Alpine also includes nodes contributed by partner institutions. Contributors with nodes in either deployment or production are:

  • Colorado State University: 77 AMD Milan compute nodes (28 nodes with 48 cores/node, 49 nodes with 32 cores/node)
  • CU Anschutz Medical Campus: 16 AMD Milan compute nodes (64 cores/node), 2 AMD Milan nodes with 1TB of RAM, and 4 GPU-enabled (3x NVIDIA A100 atop AMD Milan)

All nodes are available to all users. For full details about node access, please read the Alpine node access and FairShare policy.

For a full list of nodes on Alpine use the command: scontrol show nodes. Get single node details with the scontrol show nodes <node name> command.

Interconnect

The Alpine cluster has different types of interconnects/fabrics which connect different types of hardware, outlined below:

  • CPU nodes: HDR-100 InfiniBand (200Gb inter-node fabric); available on most CPU nodes as of September 2022 and on most remaining CPU nodes pending hardware arrivals
  • GPU nodes: 2x25 Gb Ethernet +RoCE
  • High-memory nodes: 2x25 Gb Ethernet +RoCE
  • Scratch storage: 25Gb Ethernet +RoCE

Node Features

The Alpine cluster features some heterogeneity. A variety of feature tags are applied to nodes deployed in Alpine to allow jobs to target specific CPU, GPU, network, and storage requirements.

Use the sinfo command to determine the features that are available on any node in the cluster.

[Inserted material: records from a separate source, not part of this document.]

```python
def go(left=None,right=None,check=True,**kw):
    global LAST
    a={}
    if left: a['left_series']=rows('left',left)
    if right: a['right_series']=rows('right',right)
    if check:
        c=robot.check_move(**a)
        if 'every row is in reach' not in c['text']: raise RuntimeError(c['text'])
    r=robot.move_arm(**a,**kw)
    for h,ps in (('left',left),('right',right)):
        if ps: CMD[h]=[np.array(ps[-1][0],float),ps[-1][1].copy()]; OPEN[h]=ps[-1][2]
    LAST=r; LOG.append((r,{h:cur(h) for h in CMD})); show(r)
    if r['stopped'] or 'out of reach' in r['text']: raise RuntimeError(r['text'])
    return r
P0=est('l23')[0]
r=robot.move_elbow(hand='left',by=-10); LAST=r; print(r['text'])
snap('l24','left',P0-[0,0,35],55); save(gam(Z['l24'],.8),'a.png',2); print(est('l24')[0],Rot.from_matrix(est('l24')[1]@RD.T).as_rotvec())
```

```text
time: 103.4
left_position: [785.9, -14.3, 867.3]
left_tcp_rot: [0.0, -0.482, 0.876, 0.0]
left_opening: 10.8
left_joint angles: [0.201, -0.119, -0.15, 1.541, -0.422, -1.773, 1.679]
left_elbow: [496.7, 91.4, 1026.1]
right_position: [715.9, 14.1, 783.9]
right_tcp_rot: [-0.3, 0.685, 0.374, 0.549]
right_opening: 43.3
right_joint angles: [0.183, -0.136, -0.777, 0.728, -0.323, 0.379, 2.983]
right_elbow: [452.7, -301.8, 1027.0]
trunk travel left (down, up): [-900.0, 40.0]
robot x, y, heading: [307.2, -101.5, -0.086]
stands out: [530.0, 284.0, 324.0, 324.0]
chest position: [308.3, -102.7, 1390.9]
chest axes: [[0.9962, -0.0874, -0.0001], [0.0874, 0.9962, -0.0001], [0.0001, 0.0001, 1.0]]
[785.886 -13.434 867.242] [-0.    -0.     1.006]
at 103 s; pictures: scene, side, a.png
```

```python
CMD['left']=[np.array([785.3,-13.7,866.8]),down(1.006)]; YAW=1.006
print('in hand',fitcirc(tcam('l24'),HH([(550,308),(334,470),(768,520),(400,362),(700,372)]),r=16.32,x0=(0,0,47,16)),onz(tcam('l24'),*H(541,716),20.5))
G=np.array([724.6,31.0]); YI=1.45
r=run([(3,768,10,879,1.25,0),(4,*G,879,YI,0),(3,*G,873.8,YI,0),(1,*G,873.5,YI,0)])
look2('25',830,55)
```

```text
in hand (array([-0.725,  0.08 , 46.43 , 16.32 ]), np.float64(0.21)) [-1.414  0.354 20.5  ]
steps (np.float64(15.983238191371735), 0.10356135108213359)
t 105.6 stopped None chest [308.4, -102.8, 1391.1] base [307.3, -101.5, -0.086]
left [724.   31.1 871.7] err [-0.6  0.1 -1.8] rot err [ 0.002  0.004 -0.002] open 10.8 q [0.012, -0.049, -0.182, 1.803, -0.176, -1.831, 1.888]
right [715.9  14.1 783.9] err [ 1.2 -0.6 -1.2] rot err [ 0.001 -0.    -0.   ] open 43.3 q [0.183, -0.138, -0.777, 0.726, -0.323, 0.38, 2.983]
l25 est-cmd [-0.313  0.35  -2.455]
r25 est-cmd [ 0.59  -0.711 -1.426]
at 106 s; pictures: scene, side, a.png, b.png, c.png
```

Note: Feature descriptions and finalized partitions names are still being added to Alpine nodes. Refer to the description of features list below for current node features.
sinfo --format="%N | %f"

Description of features

  • Milan: 64-core and dual-socket 32-core AMD Milan EPYC CPU
  • A100: NVIDIA A100 GPU
  • MI100: AMD MI100 GPU
  • storage: large, fast RAID disk storage in node
  • rhel8: RedHat Enterprise Linux version 8 operating system

Job Scheduling

All jobs on Alpine are run through a queue system using the SLURM job scheduler. Though many HPC workflows are run through batch-type jobs, interactive jobs on compute nodes are allowed but these must also be initiated through the scheduler. High-priority jobs move to the top of the queue and are thus guaranteed to start running within a few minutes, unless other high-priority jobs are already queued or running ahead of them. High-priority jobs can run for a maximum wall time of 24 hours. Low-priority jobs have a maximum wall time of 7 days.

More details about how to use SLURM to run jobs can be found in our running applications with jobs documentation.

Allocations

When you receive a Research Computing account you are automatically assigned a Trailhead Auto-Allocation, which grants you a fixed share of ucb-general. The Trailhead is a great allocation for smaller jobs or testing and benchmarking your code. To accommodate a variety of allocation sizes on Alpine, CURC offers two application-based tiers. The Ascent Allocation tier provides users with 250,000 SUs over a 12 month period. The Peak Allocation tier is aimed at projects that will consume between 250,000 and 5,000,000 SUs in a 12 month period. Please see our Allocations page for a comparison of tiers and instructions to apply.

Alpine is jointly funded by the University of Colorado Boulder, the University of Colorado Anschutz, Colorado State University, and the National Science Foundation (award 2201538).